This piece in London's Daily Telegraph today at first irritated me, as an expatriate Brit with a home in the La-La Land of the Lotus-Eaters. Here, it appeared, was just another xenophobic Englishman venturing abroad to deride those who dance to a different drum; and entirely mis-taking Buddhism to boot.
"It’s all about personal narratives – one man’s voyage from ignorance to enlightenment", he says. Then "No one in Los Angeles, I sense, exists for other people. How can they, sitting as they do on their yoga mats in perfect isolation from one another?"
Everything I know about the altruistic path taught by the Buddha, passed down for two and a half thousand years, and embodied today in such enlightened teachers as His Holiness the Dalai Lama, says quite the opposite: that selfless care and concern for others are the very essence, practice and result of the ever-relevant quest for awakening.
Yet, on reflection, I wonder whether the young Dr. Stanley may not have hit upon an important point for modern meditators. Mindfulness is going mainstream these days. The pioneers who brought these uplifting practices back from the East quite rightly continue to emphasize selflessness, impermanence, and that whatever we may think, "it depends". Still, for many - especially in this Western paradise - who like to think they meditate, these subtle and unsettling truths can be obscured by the cult of egotism. Meditation or yoga may become simply another "lifestyle choice", defining who we think we are - rather than helping skilfully to dismantle that tenacious self-concept.

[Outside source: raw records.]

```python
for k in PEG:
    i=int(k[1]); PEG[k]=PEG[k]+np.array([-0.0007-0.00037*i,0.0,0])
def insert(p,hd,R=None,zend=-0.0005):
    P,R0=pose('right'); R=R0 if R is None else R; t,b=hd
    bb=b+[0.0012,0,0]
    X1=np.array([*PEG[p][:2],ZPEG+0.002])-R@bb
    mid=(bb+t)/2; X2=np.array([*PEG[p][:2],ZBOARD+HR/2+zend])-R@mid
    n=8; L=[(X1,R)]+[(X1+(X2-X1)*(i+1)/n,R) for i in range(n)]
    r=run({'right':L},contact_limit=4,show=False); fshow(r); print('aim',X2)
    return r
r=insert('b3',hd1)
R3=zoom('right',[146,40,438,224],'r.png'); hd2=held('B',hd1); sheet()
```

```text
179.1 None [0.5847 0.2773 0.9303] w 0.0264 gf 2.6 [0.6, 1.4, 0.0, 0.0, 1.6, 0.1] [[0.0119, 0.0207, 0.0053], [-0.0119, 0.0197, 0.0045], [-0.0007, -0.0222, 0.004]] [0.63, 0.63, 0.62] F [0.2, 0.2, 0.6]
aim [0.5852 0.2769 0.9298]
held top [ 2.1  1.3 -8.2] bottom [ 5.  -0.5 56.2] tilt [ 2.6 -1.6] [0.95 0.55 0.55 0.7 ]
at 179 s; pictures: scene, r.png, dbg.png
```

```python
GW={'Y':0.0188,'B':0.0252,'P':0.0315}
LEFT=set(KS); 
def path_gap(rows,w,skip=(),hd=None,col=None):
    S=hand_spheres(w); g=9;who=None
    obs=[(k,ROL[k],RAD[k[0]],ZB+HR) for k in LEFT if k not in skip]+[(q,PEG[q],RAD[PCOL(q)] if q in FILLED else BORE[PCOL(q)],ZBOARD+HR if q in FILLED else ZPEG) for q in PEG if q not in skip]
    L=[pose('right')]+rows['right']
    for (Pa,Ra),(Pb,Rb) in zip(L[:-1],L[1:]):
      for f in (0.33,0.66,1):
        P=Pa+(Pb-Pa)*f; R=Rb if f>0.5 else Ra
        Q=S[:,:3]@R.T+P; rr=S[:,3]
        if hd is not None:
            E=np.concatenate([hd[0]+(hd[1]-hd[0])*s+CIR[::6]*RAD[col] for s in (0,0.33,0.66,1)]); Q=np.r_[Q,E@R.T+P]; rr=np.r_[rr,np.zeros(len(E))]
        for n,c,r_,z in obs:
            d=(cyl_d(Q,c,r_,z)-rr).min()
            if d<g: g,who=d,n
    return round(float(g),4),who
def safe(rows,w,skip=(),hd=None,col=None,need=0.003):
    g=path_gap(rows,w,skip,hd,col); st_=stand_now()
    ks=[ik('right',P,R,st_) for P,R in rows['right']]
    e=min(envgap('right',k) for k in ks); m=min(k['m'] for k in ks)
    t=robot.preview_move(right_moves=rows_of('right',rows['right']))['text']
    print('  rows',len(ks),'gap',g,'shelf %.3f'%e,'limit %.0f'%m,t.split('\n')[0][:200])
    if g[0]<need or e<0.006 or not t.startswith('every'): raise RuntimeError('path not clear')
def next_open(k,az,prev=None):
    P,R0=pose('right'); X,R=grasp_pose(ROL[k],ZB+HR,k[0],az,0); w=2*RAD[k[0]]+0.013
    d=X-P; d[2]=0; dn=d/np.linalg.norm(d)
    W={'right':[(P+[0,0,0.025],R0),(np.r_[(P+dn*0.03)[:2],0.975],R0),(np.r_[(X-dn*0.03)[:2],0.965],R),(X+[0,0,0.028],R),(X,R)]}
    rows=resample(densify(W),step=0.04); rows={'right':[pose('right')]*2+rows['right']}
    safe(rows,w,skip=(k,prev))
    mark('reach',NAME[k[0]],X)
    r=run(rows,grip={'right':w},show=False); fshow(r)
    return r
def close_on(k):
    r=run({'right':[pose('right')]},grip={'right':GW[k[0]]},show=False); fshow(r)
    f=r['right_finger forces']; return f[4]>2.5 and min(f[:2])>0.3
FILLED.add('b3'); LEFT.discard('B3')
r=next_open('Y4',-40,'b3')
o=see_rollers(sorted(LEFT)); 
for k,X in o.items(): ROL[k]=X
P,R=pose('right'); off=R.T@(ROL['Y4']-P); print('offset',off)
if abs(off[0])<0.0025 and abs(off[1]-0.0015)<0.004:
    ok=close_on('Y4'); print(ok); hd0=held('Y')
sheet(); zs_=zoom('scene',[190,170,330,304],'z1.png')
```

The alchemical key, as Dr. Stanley intuits in his neo-missionary zeal, lies in the essential connection to others. Which is why each era must be careful not to popularise these precious, timeless and universal practices to such an extent that they lose their extraordinary salvific value, and become mere playthings of the prevailing culture. Yes, it's hip to sit, or to stretch. But to bring about any real, lasting alleviation of suffering - individual or collective - they have to be undertaken as community service. To benefit the whole community of beings, every last one, without discrimination. True teachers have known that, practised it and embodied it, all-ways.
So perhaps Dr. Stanley, for all his jingoistic, Anarcho-Catholic bluster, really is (as his bio suggests) a Buddha-hugging voodoo historian. Like, awesome, man.